Right then, I almost hated him.
He pointed at me. “You. Stay away from Rhodales. Do your damn homework. Go buy a party dress for the Founders’ Day Dance. And, if you must, research rehab facilities. We’ll figure the Rhodale thing out by ourselves.”
I stood up, shaking my head in disgust. “Since when were we ever able to figure anything o
ut by ourselves?”
Before he could change his mind about Melinda’s rehab, I ran out of the room. One win at a time: it was all I could manage.
Chapter 20
Mickey
Dusk spread her vivid colors across the sky as I pointed the Harley down the pavement, trying to find some clarity in the open road and the roar of the wind in my ears.
I was riding around aimlessly, trying to ignore the urge to go back to Victoria’s, pound on the door of the damn mansion, and find out if she was okay. I’d tried calling, but her phone went straight to voice mail every time, and I didn’t want to call the house phone, because it would probably get her into even more trouble with that jerk of a father of hers.
Asshole fathers, problem siblings—we were turning out to have a lot more in common that I’d ever thought possible.

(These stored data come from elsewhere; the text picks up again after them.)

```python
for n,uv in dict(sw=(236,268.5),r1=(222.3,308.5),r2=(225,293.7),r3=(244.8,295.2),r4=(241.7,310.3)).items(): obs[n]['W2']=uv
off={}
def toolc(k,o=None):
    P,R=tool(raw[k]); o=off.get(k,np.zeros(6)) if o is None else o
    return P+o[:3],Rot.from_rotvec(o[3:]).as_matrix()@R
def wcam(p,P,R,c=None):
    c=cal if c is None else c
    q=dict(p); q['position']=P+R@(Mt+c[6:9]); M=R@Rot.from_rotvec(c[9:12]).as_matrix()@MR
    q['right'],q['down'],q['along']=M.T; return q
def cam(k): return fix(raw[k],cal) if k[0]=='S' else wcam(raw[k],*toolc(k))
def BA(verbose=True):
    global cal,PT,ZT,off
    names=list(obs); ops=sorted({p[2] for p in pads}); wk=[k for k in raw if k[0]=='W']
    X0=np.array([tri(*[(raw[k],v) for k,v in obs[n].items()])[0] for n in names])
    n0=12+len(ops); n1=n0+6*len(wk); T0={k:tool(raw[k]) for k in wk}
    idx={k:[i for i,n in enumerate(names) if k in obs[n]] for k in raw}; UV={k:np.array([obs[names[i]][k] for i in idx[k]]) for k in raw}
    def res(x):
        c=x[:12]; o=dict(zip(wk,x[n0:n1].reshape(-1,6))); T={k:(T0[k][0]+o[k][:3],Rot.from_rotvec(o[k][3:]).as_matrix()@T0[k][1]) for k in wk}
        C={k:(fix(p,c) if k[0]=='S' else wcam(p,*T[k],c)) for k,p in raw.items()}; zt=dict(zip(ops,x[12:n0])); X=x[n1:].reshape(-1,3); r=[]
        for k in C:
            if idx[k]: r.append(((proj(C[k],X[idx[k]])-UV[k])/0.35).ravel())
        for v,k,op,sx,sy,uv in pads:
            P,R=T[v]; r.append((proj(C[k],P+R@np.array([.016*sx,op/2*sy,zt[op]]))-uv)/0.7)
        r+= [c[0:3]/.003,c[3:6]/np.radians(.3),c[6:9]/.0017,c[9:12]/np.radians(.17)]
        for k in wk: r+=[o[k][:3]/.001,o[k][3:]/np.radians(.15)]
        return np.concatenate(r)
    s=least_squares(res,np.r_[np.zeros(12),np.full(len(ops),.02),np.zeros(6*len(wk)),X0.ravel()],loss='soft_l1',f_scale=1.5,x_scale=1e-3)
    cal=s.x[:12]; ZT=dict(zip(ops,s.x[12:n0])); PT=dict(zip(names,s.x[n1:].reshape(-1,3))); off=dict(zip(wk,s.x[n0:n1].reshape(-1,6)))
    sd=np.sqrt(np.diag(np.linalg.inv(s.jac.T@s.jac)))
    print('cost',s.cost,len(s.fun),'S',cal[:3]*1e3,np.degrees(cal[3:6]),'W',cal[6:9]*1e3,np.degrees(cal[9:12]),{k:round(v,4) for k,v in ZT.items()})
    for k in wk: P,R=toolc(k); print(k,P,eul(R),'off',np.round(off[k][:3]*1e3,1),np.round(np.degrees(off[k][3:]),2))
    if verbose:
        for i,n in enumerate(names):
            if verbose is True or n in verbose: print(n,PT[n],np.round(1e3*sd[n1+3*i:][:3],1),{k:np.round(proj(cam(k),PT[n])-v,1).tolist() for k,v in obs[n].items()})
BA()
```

When I got hungry, I stopped for a burger that I couldn’t even taste, and then I gave in to the impulse that had been riding me all afternoon and evening. Within half an hour, I found myself on the road that bordered the Whitfield ranch, and I called myself six kinds of fool. There was no way Victoria would want to talk to me now, after everything that had happened today. I should head for home.
A shimmer of movement in the darkness off to the right caught my attention, and somebody came into view, riding one of the glossy, expensive horses that probably had cost more than my entire house. Somehow, I felt it was her before I could even really see her. Victoria was racing across the field like a wild thing, like she was part of the horse, not just riding it.
I pulled my bike to the side of the road and parked it in the deep shadows cast by the trees, where the moonlight didn’t penetrate. I walked over to the fence, content simply to watch her.
She was beautiful. Her hair shimmered like silver in the moonlight, streaming out behind her as she rode. She was like a princess in a fairy tale.
But I sure as hell was no Prince Charming.
I’d been kidding myself to think that I’d ever have a chance with Victoria Whitfield. I took one long, last look at her and steeled myself to go, but then the horse stumbled. Victoria flew through the air, and I started running. By the time I reached her, she was sitting up, and the stupid horse was ambling along, munching on grass, completely unconcerned that she’d nearly given me a heart attack.